Bir önceki seçimde de gerilemişti iktidar, hatta kaybetmişti. Bir buçuk milyon mühürsüz oylar çıktı, Yüksek Seçim Kurulu kabul etti, ana muhalefet ne yaptı, mızmızlandı sadece. Eğer bu mühürsüz oylara rağmen iktidar yine seçimi kaybetseydi, gerekçesi hazırdı, mühürsüz oylardan dolayı seçim iptal edilecekti. Cumhurbaşkanlığı seçiminde de benzeri oldu, M. İnce seçim gecesi ortadan kayboldu, sonra bir twit attı, “Adam kazandı” dedi. Bu seçimde de benzer şeyler olsa, ne olacak, ne yapacak ana muhalefet yönetmenleri, vallahi yine sineye çekecek, iktidara teslim olacak.

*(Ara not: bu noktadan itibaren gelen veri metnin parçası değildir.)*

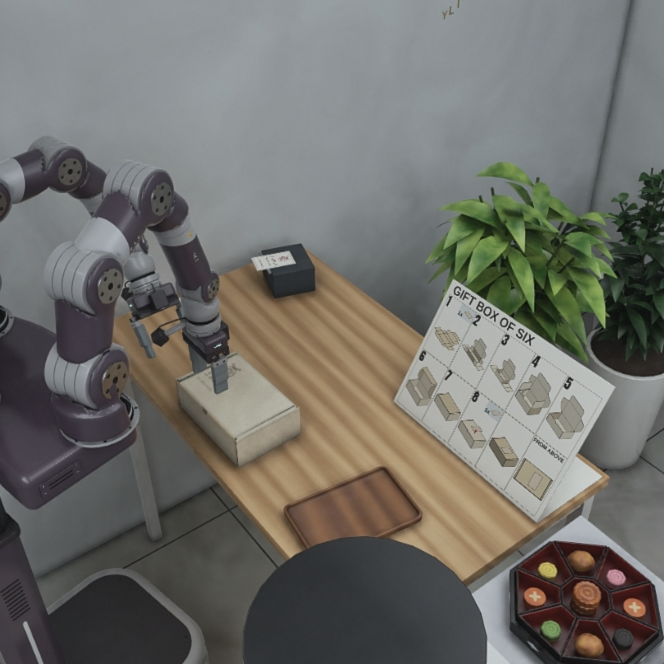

Sizin bu söylediklerinizden şu sonuca vardım, sanırım yazarlar, sanatçılar da siyasete uzak olmamalı.

Ne demek uzak olmak, bu teslimiyettir. Her insan gibi sanatçılarda siyaset içi olmalı. Sürekli sansür yasaları değişiyor ve sanatçılar susturuluyor. Sanatçı susmayı kabul ediyorsa onun sanatçılığından kuşku duymak gerek. Müzik saat 12 den sonra yasaklandı. Nerde yasaklandı, barlarda düğünlerde, diskolarda. Peki, büyük otellerin barında, diskosunda müzik yasak mı? Hayır? Binlerce müzisyen buna ne yaptı, sineye çekti.

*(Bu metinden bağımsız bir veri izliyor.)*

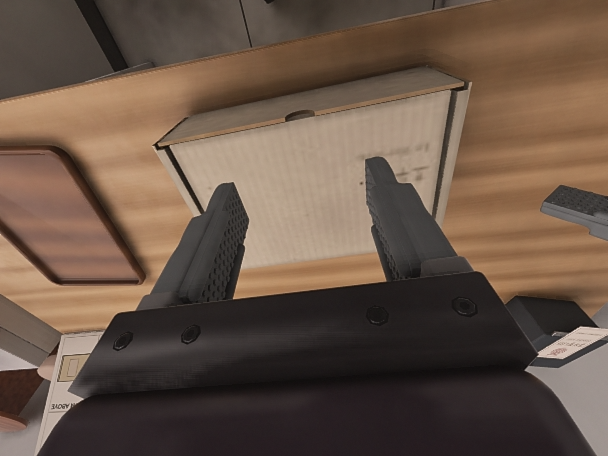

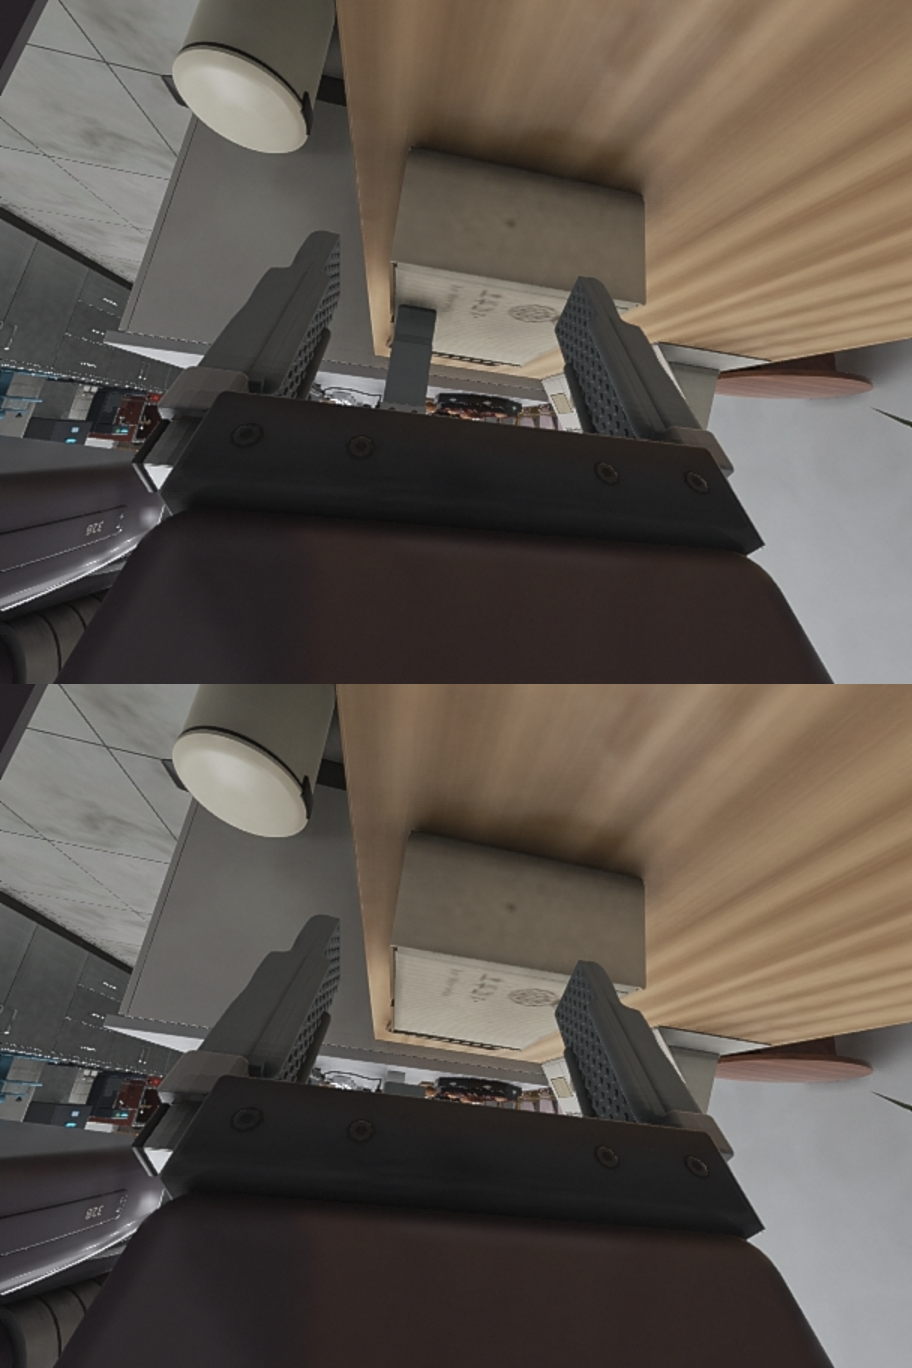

Romanlarınızda da siyaset yapıyor musunuz?

Elbette yapıyorum, benim roman kahramanlarım yaşamın içinde olan insanlar, ot gibi yaşayan insanlar değiller. Bu tür insanları sevmem. Bana değmeyen yılan bin yaşasın diyen insan yılandan da tehlikeli.

Kitaplarınıza gelecek olursak?

Sayfalarca kitabı burada özetlemek oldukça meşakkatli olacak. Ben romanlarımda insanı, insanın ürettiği sevgiyi yazıyorum. Benim romanlarda tutunduğum dal sevgi. O dal kırılırsa insanlık ölür. Gerici iktidarlar bu dalı kırmak istiyor, biz kırdırmayacağız. ‘İşgal’ de ve ‘Edepsiz’ de Adana’yı ve Adana insanını anlatıyorum. Adana aşklarını! Her iki romanda uzun soluklu; üç kuşak var. Kişilikler, ümitsizlikler, başarısızlıklar, iç çatışmalar var. Parçalanmış ama inancını yememiş insanın romanı diyebiliriz. Bence okunmalı bu romanlar. Bizi anlatan romanlar.

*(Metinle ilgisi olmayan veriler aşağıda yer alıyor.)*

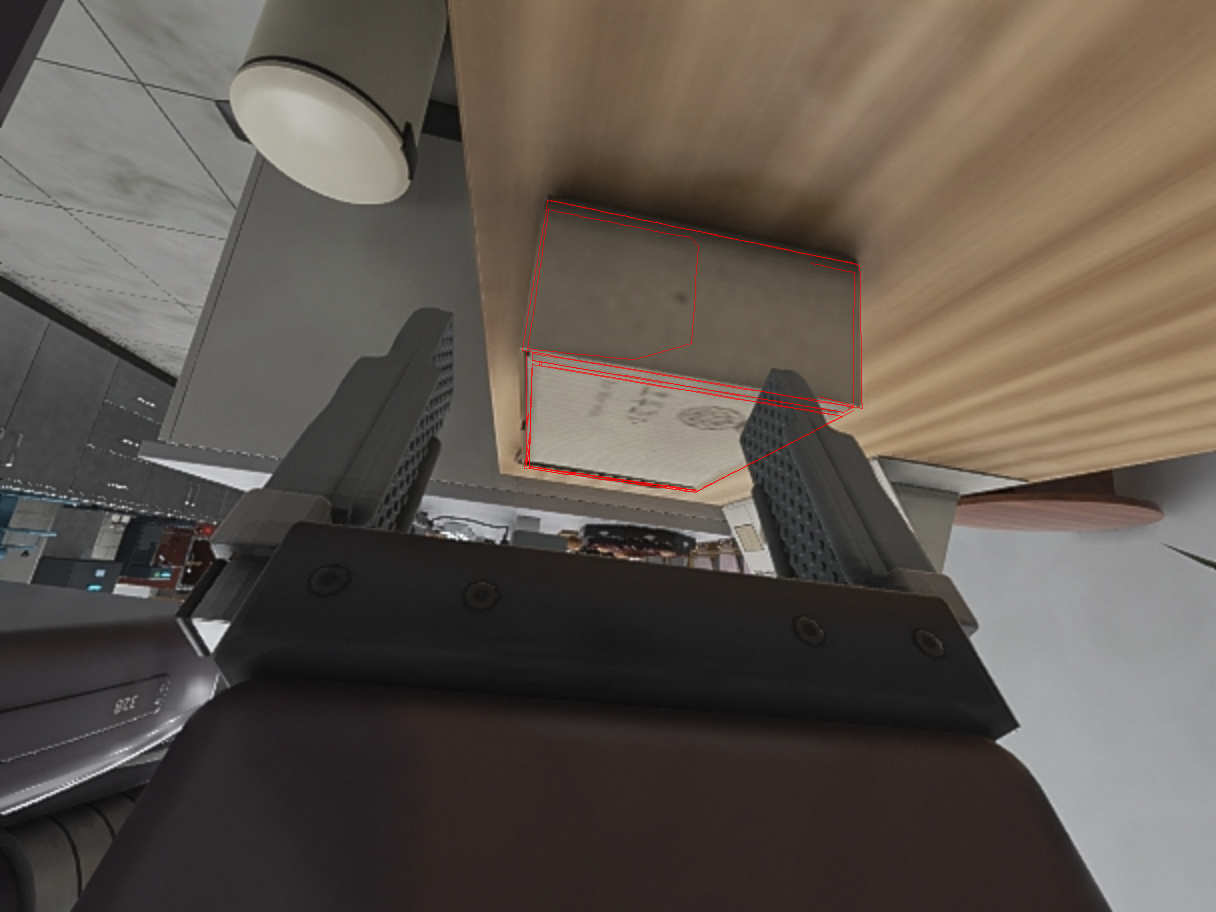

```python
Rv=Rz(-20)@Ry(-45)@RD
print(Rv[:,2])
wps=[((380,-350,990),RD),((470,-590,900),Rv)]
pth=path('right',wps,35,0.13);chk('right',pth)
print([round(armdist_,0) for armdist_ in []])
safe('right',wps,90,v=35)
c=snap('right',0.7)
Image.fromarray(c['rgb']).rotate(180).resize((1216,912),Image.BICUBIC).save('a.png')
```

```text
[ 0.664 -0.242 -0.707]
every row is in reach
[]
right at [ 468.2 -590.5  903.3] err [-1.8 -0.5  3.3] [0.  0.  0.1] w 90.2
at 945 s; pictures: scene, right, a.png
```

Bunca çirkinliğin altında yatan nedir, sevgisizlik diyebilir miyiz?

Kesinlikle diyebiliriz! Yönetenlerin Türkiye’yi yönetememesi, ekonominin bozuk olması, hırsızlığın, rüşvetin bol olması, buna bağlı olarak kültürün çürümesi, insani değerlerden uzaklaşma gibi nedenleri sayabiliriz, ama tüm bunların altında yatan ise sevgisizlik. İnsan sevdiğine kıyar mı, zulüm yapar mı, bir lokma ekmeğini çalar mı, öldürür mü? Hayır, yapamaz, eğer yapıyorsa sevmiyor demektir.

Şu an Türkiye sevgisizliği yaşıyor.

       İnsanlara ne önerirsiniz, okuma dışında?

Aşkı öneririm. Toplumsal hastalığı yenmenin yolu, tedavi etmenin yolu aşktır. İçinde çıkar olmayan, şiddet olmayan bir aşk; bize iyi gelecek olan bu!